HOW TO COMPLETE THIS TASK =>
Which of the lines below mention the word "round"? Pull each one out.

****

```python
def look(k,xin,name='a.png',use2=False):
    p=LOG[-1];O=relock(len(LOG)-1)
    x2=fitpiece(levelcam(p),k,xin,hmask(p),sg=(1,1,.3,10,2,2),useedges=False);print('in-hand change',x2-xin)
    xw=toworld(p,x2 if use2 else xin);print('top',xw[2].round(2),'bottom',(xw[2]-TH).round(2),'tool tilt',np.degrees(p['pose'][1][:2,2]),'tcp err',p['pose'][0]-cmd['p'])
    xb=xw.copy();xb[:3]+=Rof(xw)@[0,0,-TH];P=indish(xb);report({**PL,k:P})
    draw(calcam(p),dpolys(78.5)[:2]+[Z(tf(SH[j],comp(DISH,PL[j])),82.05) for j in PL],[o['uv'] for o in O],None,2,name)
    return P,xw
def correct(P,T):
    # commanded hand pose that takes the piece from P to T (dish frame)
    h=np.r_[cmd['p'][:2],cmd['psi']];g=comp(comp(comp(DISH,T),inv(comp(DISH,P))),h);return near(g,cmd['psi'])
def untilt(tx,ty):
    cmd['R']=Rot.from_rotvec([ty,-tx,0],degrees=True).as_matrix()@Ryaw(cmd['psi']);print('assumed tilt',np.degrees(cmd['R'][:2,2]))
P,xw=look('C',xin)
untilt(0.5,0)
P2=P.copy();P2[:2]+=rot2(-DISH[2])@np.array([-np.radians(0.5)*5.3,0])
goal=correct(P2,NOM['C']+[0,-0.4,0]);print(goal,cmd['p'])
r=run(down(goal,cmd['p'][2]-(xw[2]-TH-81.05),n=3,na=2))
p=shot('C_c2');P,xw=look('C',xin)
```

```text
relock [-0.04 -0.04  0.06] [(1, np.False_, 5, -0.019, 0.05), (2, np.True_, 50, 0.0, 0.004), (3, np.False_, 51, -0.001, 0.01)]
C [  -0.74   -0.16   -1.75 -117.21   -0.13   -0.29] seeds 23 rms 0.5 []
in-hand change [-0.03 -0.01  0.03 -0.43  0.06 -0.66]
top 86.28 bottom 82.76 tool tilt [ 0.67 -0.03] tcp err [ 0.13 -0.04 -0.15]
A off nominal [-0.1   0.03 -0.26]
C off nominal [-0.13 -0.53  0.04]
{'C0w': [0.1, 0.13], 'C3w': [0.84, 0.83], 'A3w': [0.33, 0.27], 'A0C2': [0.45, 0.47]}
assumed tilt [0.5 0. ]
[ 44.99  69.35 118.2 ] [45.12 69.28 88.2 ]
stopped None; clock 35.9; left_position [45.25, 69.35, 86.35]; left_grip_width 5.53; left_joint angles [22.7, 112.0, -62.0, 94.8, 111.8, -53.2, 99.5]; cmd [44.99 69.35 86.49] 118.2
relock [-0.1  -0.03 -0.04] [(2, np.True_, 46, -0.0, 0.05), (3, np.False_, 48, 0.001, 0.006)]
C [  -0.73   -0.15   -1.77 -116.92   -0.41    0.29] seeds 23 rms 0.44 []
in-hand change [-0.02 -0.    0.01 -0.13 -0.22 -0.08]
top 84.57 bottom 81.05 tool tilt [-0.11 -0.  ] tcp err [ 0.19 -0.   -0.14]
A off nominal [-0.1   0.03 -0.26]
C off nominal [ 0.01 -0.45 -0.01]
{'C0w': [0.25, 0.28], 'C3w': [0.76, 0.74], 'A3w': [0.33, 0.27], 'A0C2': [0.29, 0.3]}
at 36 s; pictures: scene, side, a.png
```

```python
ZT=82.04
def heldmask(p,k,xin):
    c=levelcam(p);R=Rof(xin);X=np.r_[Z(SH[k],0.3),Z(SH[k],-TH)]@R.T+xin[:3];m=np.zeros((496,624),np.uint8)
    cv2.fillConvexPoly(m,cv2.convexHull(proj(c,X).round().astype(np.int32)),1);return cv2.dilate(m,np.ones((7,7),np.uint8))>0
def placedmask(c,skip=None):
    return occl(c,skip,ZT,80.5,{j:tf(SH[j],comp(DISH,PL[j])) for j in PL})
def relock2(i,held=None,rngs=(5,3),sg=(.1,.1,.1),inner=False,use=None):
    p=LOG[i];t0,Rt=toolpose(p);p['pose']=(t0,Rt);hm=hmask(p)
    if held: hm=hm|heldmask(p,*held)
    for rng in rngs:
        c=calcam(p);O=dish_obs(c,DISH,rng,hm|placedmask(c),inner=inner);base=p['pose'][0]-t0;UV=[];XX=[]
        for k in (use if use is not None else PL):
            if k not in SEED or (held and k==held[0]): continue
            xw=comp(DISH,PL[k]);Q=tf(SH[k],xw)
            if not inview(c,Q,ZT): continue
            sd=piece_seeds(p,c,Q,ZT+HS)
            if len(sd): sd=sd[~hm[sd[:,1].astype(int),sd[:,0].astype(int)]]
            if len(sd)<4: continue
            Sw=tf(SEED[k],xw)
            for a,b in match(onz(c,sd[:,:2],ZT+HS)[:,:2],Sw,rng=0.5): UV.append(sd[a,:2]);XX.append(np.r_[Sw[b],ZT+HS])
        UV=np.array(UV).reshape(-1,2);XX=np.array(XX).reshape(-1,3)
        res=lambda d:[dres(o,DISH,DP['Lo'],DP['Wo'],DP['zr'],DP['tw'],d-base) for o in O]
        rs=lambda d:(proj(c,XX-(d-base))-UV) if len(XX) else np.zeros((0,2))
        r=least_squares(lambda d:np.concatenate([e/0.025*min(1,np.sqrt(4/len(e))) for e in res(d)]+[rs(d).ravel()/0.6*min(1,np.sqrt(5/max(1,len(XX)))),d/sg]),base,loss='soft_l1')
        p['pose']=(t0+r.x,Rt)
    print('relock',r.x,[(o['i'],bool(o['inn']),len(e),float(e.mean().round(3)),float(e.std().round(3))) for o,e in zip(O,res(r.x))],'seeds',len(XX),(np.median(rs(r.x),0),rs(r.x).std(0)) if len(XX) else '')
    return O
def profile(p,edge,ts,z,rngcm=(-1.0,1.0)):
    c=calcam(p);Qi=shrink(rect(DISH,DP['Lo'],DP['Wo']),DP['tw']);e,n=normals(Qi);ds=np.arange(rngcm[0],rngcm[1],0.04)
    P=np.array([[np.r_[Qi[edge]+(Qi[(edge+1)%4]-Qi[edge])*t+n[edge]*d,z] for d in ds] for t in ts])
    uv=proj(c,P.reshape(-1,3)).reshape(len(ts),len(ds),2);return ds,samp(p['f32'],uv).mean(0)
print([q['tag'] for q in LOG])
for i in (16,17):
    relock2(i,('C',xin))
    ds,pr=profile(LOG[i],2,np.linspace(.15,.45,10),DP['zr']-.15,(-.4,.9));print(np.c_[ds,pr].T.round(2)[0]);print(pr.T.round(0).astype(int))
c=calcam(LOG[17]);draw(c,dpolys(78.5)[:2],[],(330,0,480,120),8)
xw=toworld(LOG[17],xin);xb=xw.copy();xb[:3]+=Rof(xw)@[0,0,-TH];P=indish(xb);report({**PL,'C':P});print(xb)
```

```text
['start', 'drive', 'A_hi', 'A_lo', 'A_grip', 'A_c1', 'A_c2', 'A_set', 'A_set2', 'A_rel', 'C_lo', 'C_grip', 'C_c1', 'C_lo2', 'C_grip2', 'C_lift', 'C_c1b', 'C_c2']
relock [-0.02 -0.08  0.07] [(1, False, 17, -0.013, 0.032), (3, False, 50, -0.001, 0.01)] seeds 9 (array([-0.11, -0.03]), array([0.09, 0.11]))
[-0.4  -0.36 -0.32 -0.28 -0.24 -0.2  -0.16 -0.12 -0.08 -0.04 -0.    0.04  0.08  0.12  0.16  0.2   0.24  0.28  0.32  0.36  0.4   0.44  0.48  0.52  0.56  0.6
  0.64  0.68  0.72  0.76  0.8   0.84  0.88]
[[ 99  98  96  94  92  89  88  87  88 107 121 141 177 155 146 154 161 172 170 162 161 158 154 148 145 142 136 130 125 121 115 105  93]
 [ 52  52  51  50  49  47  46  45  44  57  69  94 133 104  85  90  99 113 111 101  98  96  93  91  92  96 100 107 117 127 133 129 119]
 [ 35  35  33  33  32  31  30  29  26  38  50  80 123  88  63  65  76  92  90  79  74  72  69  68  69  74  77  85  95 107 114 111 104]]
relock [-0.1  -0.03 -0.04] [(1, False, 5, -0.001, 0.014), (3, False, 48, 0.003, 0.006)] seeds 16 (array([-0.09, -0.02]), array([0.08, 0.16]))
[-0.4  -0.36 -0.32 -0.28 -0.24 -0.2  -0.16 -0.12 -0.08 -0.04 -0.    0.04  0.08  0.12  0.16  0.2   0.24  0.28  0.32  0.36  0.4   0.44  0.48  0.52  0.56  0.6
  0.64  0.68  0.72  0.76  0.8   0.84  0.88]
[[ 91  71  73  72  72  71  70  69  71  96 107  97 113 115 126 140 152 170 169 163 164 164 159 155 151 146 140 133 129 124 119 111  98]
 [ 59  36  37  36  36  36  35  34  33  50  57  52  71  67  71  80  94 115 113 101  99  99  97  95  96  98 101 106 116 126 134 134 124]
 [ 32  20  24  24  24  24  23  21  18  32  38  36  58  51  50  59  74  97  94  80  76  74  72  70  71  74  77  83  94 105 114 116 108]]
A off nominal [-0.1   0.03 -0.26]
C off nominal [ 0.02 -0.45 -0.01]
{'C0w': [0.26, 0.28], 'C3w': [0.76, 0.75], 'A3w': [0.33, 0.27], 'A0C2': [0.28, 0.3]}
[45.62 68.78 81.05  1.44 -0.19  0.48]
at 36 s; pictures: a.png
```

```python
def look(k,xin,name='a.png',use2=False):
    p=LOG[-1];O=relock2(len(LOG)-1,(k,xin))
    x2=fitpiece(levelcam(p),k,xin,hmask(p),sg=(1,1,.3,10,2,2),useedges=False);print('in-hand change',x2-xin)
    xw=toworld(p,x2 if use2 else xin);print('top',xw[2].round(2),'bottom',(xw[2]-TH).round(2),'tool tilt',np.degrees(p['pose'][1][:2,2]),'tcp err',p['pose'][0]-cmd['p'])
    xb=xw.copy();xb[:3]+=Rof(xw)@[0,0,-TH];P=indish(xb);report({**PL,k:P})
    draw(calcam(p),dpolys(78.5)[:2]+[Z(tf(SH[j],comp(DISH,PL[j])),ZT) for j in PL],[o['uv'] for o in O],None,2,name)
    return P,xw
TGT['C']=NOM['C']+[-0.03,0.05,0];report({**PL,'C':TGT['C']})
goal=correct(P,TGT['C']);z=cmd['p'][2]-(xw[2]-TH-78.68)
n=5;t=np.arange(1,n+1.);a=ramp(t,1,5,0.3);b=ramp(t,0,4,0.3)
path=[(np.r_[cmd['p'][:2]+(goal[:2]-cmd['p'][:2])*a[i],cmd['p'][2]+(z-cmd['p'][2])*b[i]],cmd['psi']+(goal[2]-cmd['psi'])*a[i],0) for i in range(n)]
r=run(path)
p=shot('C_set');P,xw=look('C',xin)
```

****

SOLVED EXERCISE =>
    xw=toworld(p,x2 if use2 else xin);print('top',xw[2].round(2),'bottom',(xw[2]-TH).round(2),'tool tilt',np.degrees(p['pose'][1][:2,2]),'tcp err',p['pose'][0]-cmd['p'])
    cv2.fillConvexPoly(m,cv2.convexHull(proj(c,X).round().astype(np.int32)),1);return cv2.dilate(m,np.ones((7,7),np.uint8))>0
    print('relock',r.x,[(o['i'],bool(o['inn']),len(e),float(e.mean().round(3)),float(e.std().round(3))) for o,e in zip(O,res(r.x))],'seeds',len(XX),(np.median(rs(r.x),0),rs(r.x).std(0)) if len(XX) else '')
    ds,pr=profile(LOG[i],2,np.linspace(.15,.45,10),DP['zr']-.15,(-.4,.9));print(np.c_[ds,pr].T.round(2)[0]);print(pr.T.round(0).astype(int))
    xw=toworld(p,x2 if use2 else xin);print('top',xw[2].round(2),'bottom',(xw[2]-TH).round(2),'tool tilt',np.degrees(p['pose'][1][:2,2]),'tcp err',p['pose'][0]-cmd['p'])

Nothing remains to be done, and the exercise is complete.